One More Reason to Lose Weight

I told you about my knee-replacement surgery six weeks ago. I’m about 70% back to where I need to be in terms of strength and flexibility, and I’m feeling confident that I’ll get the joint back to 100% in the next month or two.

The first two weeks were very painful. The next week was somewhat better. Since then, what pain there is, is manageable.

During those first three weeks, I experienced something I’ve heard about a hundred times but never understood: cold sweats. This is when you wake up at night shivering in a puddle of perspiration. It’s an odd experience, but it had a benefit. I lost 18 pounds and I’m back to fitting in my “skinny” pants.

We’ve all heard that losing weight is helpful in lessening joint pain. As this clip explains, one of the advantages of losing weight after a knee operation is that for every pound you lose, you reduce the strain on your knees by four pounds. (And the stress on your hips by six.)

 

Briefly Noted 

* The science behind sound therapy. Click here.

* Birds: A secret weapon in your fight against anxiety. Click here.

* The Booze Effect: What happens when you stop at one glass of wine a day? Click here.

Where High Earners Are Moving 

The number of high-earning American households continues to grow. And the migration of these high earners in or out of a state can have a significant effect on tax revenues and property values.

Click here for the results of a 2023 study from Smart Asset.

 

At the Other End of the Economic Spectrum… 

61% of Americans say they’re living paycheck to paycheck. That’s the same number as last year, despite cooling inflation. Click here.

 

Woof! 

Nestle will invest $3.5B over the next three years to expand its pet nutrition operation.

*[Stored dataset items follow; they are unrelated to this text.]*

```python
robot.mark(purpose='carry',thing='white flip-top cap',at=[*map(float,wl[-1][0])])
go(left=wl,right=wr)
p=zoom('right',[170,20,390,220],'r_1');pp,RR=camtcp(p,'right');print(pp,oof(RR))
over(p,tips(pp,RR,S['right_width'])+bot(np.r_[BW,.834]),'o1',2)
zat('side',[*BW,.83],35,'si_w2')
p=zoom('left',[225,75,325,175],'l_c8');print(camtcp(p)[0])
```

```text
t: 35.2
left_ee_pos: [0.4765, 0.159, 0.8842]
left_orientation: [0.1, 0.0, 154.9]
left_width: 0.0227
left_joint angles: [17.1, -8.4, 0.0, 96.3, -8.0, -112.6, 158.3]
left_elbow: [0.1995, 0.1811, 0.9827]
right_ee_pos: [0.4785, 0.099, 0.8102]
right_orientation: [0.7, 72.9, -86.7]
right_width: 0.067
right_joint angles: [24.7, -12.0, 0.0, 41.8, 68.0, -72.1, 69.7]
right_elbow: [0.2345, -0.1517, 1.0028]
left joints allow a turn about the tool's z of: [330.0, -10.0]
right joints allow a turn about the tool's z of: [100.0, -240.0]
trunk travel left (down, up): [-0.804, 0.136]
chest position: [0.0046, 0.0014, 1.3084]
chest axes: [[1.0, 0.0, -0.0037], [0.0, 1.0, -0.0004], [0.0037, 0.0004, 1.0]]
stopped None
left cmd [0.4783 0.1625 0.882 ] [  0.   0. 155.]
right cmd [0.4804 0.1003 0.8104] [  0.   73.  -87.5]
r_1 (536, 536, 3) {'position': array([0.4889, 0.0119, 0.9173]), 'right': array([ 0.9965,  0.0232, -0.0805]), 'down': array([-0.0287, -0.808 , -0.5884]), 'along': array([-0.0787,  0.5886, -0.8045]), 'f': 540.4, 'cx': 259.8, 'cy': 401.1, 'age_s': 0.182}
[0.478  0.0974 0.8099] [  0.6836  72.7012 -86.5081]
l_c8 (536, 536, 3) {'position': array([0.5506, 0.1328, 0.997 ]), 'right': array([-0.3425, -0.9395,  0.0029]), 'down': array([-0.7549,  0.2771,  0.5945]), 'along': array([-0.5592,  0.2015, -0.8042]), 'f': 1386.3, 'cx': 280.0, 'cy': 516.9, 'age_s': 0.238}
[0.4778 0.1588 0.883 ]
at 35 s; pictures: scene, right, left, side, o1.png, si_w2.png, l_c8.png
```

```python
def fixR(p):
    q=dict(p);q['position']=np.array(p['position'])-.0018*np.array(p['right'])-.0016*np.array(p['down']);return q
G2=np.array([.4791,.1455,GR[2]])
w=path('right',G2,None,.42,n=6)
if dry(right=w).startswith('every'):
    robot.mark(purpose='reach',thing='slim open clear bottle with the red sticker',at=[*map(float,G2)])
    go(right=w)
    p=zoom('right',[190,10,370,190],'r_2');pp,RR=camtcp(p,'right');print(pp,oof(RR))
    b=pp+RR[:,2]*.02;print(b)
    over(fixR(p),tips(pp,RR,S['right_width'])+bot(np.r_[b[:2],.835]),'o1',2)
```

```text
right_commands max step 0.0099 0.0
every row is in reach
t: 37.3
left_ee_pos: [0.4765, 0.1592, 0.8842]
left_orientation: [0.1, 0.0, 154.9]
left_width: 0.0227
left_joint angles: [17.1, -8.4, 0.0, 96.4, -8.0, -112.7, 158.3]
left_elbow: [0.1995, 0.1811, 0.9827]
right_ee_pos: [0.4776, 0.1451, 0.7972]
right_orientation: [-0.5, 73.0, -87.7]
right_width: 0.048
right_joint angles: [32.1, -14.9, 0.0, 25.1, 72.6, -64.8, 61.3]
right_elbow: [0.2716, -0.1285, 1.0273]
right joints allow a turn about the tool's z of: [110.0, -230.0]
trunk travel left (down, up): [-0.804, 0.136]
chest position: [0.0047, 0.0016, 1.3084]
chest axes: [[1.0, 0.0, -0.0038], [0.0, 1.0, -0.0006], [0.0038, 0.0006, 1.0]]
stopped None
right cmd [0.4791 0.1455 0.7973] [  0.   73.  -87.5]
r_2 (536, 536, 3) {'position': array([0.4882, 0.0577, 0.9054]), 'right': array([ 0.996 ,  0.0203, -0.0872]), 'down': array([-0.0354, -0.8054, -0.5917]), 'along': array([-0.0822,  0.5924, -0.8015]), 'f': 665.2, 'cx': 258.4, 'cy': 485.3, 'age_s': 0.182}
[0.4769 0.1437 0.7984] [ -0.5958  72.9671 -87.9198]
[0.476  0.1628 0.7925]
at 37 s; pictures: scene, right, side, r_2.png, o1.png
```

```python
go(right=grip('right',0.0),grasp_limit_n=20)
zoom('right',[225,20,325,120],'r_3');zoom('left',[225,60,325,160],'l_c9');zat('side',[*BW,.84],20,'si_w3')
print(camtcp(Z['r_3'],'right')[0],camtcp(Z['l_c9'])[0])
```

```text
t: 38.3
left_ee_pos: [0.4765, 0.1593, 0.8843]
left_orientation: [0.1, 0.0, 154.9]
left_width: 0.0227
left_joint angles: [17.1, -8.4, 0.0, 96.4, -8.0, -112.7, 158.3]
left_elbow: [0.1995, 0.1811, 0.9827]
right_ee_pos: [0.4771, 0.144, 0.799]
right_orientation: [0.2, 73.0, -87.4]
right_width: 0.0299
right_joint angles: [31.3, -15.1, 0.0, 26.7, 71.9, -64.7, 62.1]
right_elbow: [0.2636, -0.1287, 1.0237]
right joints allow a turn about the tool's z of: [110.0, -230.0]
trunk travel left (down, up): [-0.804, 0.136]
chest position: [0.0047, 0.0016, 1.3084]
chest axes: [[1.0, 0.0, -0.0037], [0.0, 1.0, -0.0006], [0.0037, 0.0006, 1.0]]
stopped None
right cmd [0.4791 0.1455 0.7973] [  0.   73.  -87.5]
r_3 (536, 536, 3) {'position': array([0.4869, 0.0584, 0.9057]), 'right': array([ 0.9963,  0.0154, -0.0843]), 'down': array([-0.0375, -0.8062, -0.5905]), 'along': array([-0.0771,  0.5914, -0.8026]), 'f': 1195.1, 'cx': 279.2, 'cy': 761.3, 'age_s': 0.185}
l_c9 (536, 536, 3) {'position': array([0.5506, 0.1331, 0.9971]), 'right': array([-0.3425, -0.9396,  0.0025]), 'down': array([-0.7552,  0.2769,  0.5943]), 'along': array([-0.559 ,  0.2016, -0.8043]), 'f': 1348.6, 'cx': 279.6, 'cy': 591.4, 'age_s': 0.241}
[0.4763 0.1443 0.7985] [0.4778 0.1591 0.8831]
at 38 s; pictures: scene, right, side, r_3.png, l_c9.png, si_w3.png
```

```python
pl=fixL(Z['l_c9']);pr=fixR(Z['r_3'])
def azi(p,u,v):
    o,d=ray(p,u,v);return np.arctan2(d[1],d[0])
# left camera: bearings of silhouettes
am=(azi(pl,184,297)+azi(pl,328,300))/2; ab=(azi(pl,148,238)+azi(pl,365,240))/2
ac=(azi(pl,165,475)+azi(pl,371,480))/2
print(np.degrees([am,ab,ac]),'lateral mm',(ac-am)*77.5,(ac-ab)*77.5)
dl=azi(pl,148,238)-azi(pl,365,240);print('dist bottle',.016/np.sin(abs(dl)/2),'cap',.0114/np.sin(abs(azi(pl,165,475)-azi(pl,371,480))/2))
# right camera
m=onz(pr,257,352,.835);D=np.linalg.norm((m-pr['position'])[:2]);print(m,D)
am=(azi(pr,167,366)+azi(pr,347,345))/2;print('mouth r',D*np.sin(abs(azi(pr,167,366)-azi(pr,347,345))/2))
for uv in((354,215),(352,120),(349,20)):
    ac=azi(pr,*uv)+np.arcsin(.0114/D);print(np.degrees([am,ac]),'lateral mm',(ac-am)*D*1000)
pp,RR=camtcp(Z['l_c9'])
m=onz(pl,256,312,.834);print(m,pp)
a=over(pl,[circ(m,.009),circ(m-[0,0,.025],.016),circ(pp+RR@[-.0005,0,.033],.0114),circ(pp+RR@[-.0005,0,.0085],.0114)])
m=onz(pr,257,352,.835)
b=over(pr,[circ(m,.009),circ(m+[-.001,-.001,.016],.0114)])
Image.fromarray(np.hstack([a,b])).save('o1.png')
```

Pet products are the company’s fastest growing product line. The same is true for Purina and Friskies. Apparently, as we Baby Boomers shuffle off the mortal coil, we want to spend our remaining bucks spoiling our house pets. Click here.

 

Jeepers! 

A scary revenue drop for Jeep just isn’t stopping. The brand has now seen eight straight quarters of falling sales. Five years ago, Jeep was sixth among US auto sales. Now, it’s in ninth place. Click here.

 

“Unfortunate but Not Surprising 

Alas, after 99 years of growth and profits, Yellow Corp. is shutting down and letting go about 30,000 workers. In 2020, it received a $700 million loan from the federal government, but that failed to do the trick. In the last quarterly report, the company was in the red to the tune of $700 million.

From GM, re Ivermectin:

“My wife and I attended a memorial in NY for her sister who passed in May 2022 from pancreatic cancer. Her sister had been the principal of a local school in Westchester County and was a very popular figure both from the school and her involvement in charity work. Consequently, hundreds turned out for the service that was held in a large ballroom at a yacht club along the Hudson. Still, the room wasn’t large enough. Walking into the room, I commented that ‘this was a super-spreader event if ever I saw one.’ Well, just two days later, at the same time, we both came down with Omicron. Having very closely followed the entire COVID landscape for over two years, every day reading the latest medical papers, protocols, and developments, I was fully aware of the worldwide random control trials involving Ivermectin. No lie, I have at least 1,000 hours in research time on this subject. My doctor cut me off and refused to continue a conversation/ debate over many COVID-related topics. I think he realized he didn’t stand a chance. As a result of this knowledge, I secured, early on, a supply of Ivermectin which I put into our ‘drug inventory’ in the cool, dry basement. At the first sign of symptoms, I broke out the COVID tests and IVM and followed the FLCCC protocol. 

 

“My recovery time was three days and my wife’s was five. Blood type matters in COVID. I am universal O but she is A. The data has indicated that those with type A have a more serious case with more symptoms and more severe reactions. Our firsthand experience bears out the data. The one lingering aspect, after the three and five days, was an annoying dry cough for several weeks. No big deal.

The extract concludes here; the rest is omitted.